= Emily B. Fox =

American data scientist and statistician

Emily Beth Fox is an American data scientist and statistician, a professor of statistics at Stanford University, and an executive for drug discovery firm insitro. Her research applies Bayesian modeling of time series, Hierarchical Dirichlet processes, and Monte Carlo methods to problems in health and neuroscience.

==Education and career==
Fox majored in electrical engineering at the Massachusetts Institute of Technology (MIT), graduating in 2004. She continued at MIT for a master's degree in 2005 and a Ph.D. in 2009, with the dissertation Bayesian Nonparametric Learning of Complex Dynamical Phenomena jointly supervised by Alan S. Willsky and John W. Fisher III.

After postdoctoral research at Duke University, she became an assistant professor of statistics in the Wharton School of the University of Pennsylvania in 2011. She moved to the University of Washington in 2012 as Amazon Machine Learning Assistant Professor in Statistics.
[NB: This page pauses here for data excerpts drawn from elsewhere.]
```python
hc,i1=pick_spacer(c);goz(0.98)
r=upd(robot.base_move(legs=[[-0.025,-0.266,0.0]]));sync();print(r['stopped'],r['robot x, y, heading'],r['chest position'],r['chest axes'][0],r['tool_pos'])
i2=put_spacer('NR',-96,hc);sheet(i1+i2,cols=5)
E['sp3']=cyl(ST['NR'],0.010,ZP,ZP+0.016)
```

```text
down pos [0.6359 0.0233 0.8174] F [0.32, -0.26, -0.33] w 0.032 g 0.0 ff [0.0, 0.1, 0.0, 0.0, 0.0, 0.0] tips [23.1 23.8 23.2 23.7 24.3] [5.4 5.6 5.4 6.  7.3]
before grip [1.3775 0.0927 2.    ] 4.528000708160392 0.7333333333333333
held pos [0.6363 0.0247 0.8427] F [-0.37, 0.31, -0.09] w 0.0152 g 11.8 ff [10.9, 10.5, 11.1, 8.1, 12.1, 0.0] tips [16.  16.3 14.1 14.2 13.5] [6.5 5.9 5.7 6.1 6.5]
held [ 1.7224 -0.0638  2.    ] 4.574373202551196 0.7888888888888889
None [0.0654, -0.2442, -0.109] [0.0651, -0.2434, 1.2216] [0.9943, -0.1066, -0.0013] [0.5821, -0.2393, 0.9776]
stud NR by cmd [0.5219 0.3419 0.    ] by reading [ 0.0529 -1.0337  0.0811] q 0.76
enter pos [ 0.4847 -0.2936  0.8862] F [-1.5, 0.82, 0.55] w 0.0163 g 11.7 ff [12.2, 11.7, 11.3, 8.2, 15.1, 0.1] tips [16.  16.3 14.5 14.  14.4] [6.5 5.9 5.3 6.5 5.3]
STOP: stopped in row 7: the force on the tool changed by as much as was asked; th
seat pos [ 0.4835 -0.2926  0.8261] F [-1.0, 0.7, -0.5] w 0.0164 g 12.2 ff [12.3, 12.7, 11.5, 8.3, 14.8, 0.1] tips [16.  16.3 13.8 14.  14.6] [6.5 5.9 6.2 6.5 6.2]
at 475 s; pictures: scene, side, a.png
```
She was promoted to associate professor and full professor in 2016 and 2020 respectively. From 2018 to 2021 she was also a distinguished engineer and lead of Health AI at Apple Inc. In 2021 she moved to her present position as a professor of statistics at Stanford.

In 2024, drug discovery firm insitro announced that it had hired Fox to become senior vice president of AI/machine learning.

==Recognition==
Fox was a Sloan Fellow from 2015 to 2017, and was a 2017 recipient of a Presidential Early Career Award for Scientists and Engineers.

In 2024 she was named as a Fellow of the Institute of Mathematical Statistics, "for broad-ranging and highly impactful seminal work on large-scale Bayesian dynamic modeling, sparse network models, and related development of efficient computational algorithms for Bayesian inference, and for applications in health and the study of biomedicine. algorithms for Bayesian inference".